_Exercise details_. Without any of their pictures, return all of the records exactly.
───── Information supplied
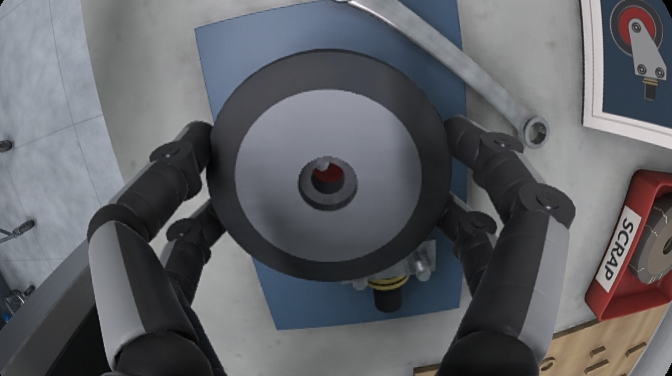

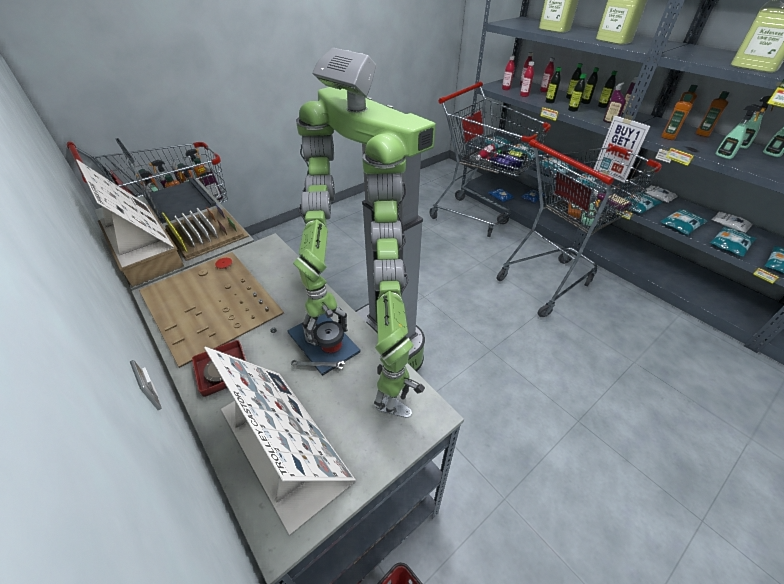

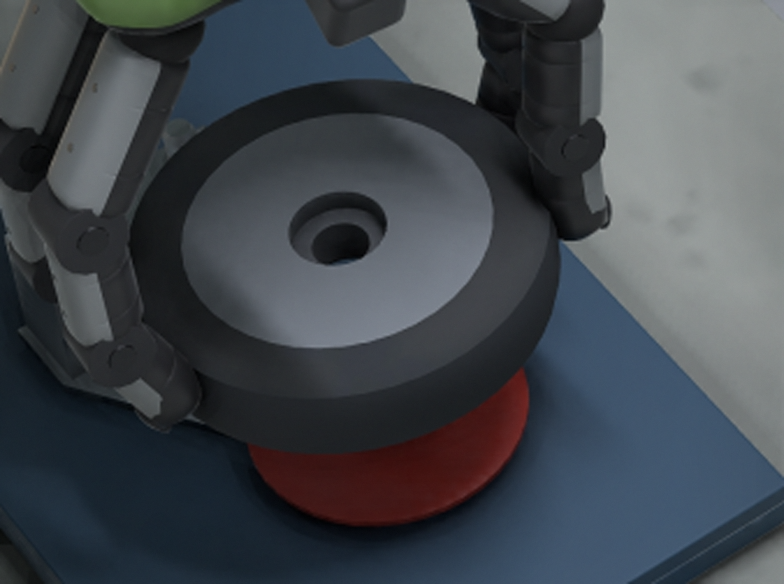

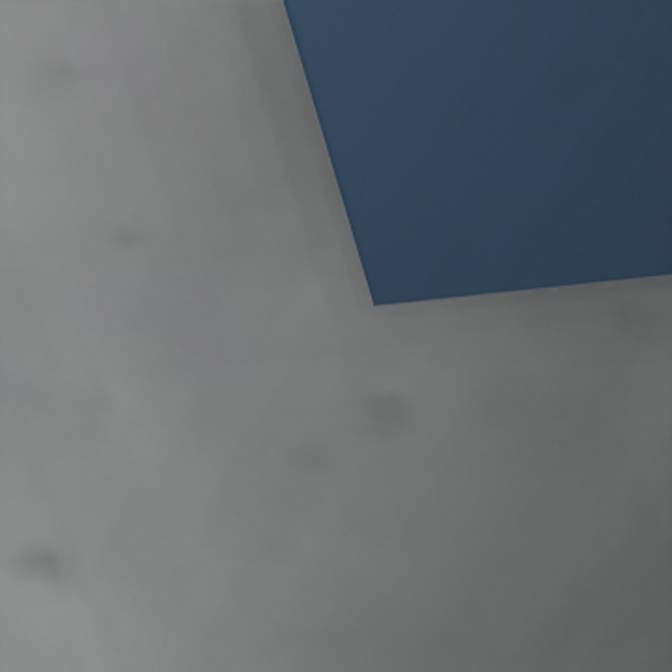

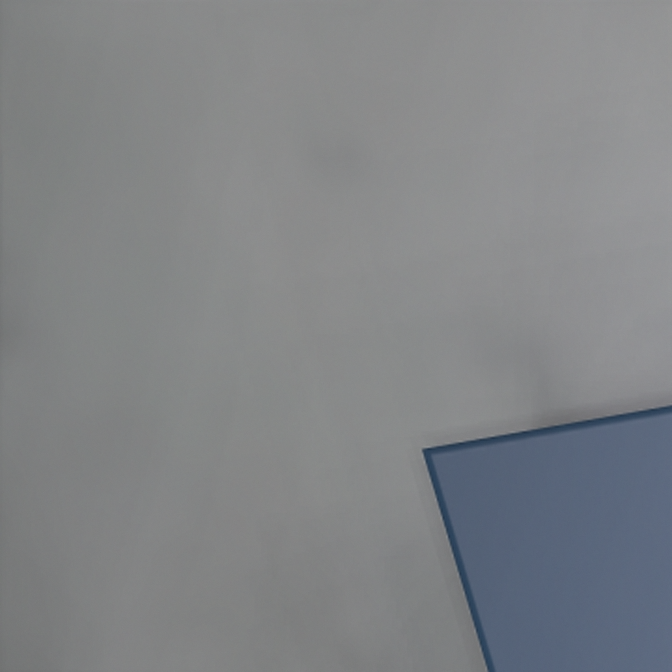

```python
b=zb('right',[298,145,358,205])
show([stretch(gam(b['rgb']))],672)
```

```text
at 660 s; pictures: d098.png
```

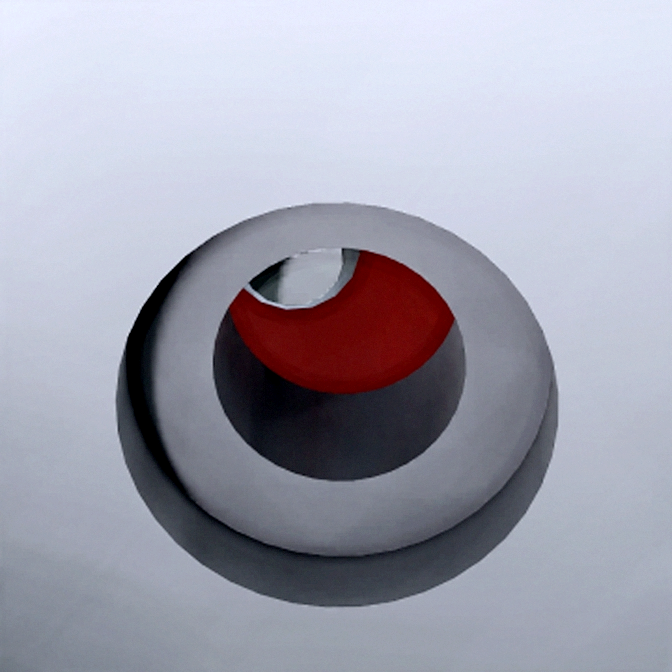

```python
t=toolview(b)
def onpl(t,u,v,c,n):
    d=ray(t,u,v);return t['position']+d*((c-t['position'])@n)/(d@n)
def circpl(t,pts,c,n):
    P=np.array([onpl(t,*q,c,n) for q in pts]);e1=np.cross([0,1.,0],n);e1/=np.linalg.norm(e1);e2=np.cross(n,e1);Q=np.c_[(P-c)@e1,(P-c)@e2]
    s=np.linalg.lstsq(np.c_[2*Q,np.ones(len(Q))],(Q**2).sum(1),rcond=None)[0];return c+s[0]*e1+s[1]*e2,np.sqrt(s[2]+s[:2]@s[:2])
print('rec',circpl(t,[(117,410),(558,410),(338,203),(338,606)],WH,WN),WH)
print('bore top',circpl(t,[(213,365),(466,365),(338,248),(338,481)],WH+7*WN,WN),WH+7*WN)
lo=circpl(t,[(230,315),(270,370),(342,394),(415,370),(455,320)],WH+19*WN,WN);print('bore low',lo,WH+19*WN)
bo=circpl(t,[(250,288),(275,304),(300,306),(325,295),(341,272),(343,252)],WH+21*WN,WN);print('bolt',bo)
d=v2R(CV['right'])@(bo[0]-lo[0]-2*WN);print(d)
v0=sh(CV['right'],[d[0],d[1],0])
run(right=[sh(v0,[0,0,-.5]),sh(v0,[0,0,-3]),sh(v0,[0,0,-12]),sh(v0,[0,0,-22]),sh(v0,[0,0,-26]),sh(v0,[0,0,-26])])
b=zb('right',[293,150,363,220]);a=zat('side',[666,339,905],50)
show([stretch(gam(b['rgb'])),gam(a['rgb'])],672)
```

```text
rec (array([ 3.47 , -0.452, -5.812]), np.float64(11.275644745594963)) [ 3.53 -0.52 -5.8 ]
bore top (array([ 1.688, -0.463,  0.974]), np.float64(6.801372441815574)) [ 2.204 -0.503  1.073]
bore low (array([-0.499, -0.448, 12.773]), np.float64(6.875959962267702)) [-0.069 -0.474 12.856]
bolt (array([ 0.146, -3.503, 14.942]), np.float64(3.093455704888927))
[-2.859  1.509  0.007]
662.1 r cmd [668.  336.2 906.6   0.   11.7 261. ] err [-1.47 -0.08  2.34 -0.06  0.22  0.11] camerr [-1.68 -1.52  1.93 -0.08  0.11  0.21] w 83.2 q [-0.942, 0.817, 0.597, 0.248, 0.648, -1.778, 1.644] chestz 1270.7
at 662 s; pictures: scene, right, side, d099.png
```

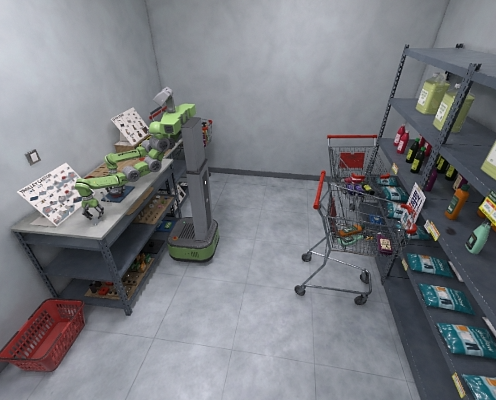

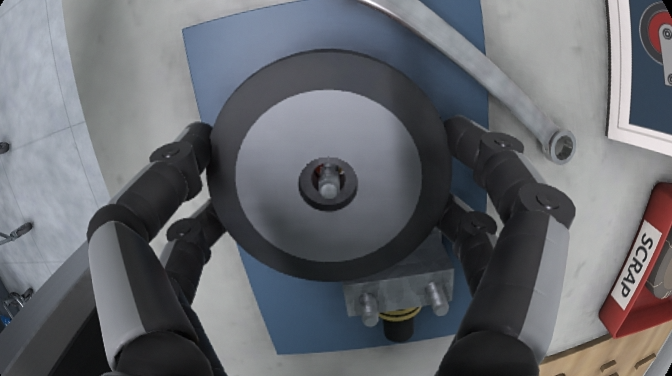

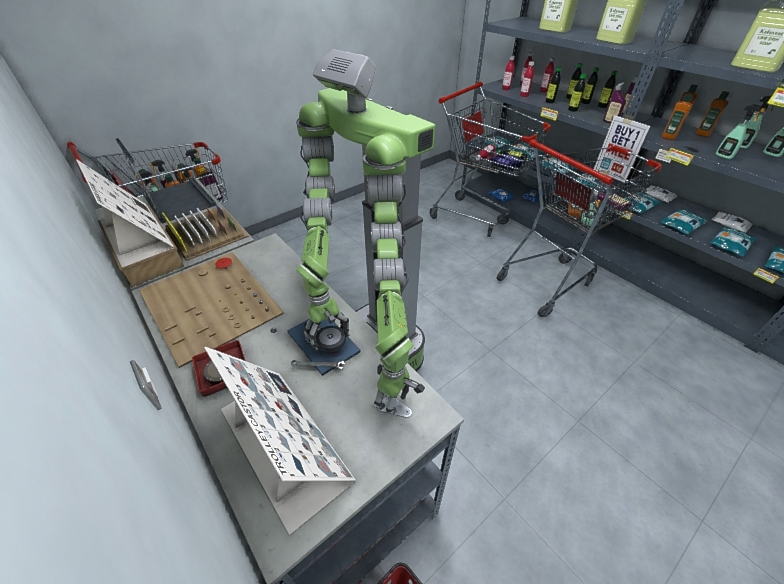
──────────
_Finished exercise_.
```python
b=zb('right',[298,145,358,205])
show([stretch(gam(b['rgb']))],672)
```

```text
at 660 s; pictures: d098.png
```


```python
t=toolview(b)
def onpl(t,u,v,c,n):
    d=ray(t,u,v);return t['position']+d*((c-t['position'])@n)/(d@n)
def circpl(t,pts,c,n):
    P=np.array([onpl(t,*q,c,n) for q in pts]);e1=np.cross([0,1.,0],n);e1/=np.linalg.norm(e1);e2=np.cross(n,e1);Q=np.c_[(P-c)@e1,(P-c)@e2]
    s=np.linalg.lstsq(np.c_[2*Q,np.ones(len(Q))],(Q**2).sum(1),rcond=None)[0];return c+s[0]*e1+s[1]*e2,np.sqrt(s[2]+s[:2]@s[:2])
print('rec',circpl(t,[(117,410),(558,410),(338,203),(338,606)],WH,WN),WH)
print('bore top',circpl(t,[(213,365),(466,365),(338,248),(338,481)],WH+7*WN,WN),WH+7*WN)
lo=circpl(t,[(230,315),(270,370),(342,394),(415,370),(455,320)],WH+19*WN,WN);print('bore low',lo,WH+19*WN)
bo=circpl(t,[(250,288),(275,304),(300,306),(325,295),(341,272),(343,252)],WH+21*WN,WN);print('bolt',bo)
d=v2R(CV['right'])@(bo[0]-lo[0]-2*WN);print(d)
v0=sh(CV['right'],[d[0],d[1],0])
run(right=[sh(v0,[0,0,-.5]),sh(v0,[0,0,-3]),sh(v0,[0,0,-12]),sh(v0,[0,0,-22]),sh(v0,[0,0,-26]),sh(v0,[0,0,-26])])
b=zb('right',[293,150,363,220]);a=zat('side',[666,339,905],50)
show([stretch(gam(b['rgb'])),gam(a['rgb'])],672)
```

```text
rec (array([ 3.47 , -0.452, -5.812]), np.float64(11.275644745594963)) [ 3.53 -0.52 -5.8 ]
bore top (array([ 1.688, -0.463,  0.974]), np.float64(6.801372441815574)) [ 2.204 -0.503  1.073]
bore low (array([-0.499, -0.448, 12.773]), np.float64(6.875959962267702)) [-0.069 -0.474 12.856]
bolt (array([ 0.146, -3.503, 14.942]), np.float64(3.093455704888927))
[-2.859  1.509  0.007]
662.1 r cmd [668.  336.2 906.6   0.   11.7 261. ] err [-1.47 -0.08  2.34 -0.06  0.22  0.11] camerr [-1.68 -1.52  1.93 -0.08  0.11  0.21] w 83.2 q [-0.942, 0.817, 0.597, 0.248, 0.648, -1.778, 1.644] chestz 1270.7
at 662 s; pictures: scene, right, side, d099.png
```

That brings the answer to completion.